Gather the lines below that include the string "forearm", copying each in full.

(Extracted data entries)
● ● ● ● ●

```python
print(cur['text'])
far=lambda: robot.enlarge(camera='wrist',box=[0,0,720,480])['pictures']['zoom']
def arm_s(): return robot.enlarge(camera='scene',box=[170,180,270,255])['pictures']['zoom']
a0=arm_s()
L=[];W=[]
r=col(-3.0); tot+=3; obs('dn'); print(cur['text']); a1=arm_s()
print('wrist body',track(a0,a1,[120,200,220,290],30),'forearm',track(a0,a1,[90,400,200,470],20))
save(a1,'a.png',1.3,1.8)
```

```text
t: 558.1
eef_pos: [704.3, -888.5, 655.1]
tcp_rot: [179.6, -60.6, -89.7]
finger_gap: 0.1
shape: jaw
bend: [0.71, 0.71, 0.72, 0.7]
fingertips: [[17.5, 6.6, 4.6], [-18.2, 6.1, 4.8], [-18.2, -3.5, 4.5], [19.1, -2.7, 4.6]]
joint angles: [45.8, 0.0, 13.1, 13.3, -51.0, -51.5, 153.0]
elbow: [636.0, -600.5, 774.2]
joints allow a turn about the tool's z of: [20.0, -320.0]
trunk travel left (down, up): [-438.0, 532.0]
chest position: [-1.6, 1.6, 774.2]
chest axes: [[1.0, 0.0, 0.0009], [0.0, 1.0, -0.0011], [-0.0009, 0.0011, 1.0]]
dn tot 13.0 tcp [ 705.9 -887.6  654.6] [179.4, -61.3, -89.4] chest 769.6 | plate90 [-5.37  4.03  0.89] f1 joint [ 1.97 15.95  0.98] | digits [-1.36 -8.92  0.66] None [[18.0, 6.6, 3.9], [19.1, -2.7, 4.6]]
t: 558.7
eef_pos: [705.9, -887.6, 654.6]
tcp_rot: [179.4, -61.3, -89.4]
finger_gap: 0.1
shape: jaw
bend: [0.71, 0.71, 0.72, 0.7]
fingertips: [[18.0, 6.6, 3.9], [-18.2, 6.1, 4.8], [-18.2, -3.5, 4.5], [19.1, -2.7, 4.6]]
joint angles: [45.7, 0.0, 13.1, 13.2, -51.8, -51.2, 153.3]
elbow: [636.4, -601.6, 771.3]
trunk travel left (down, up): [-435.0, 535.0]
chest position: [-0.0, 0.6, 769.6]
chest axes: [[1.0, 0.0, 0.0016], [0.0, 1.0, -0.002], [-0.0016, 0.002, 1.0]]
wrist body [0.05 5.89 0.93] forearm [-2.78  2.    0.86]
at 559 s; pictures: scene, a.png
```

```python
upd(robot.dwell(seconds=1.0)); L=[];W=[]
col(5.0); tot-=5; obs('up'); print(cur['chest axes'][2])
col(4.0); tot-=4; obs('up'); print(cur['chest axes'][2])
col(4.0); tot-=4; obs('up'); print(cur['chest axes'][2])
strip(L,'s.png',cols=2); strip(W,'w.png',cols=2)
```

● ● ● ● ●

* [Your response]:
print('wrist body',track(a0,a1,[120,200,220,290],30),'forearm',track(a0,a1,[90,400,200,470],20))
wrist body [0.05 5.89 0.93] forearm [-2.78  2.    0.86]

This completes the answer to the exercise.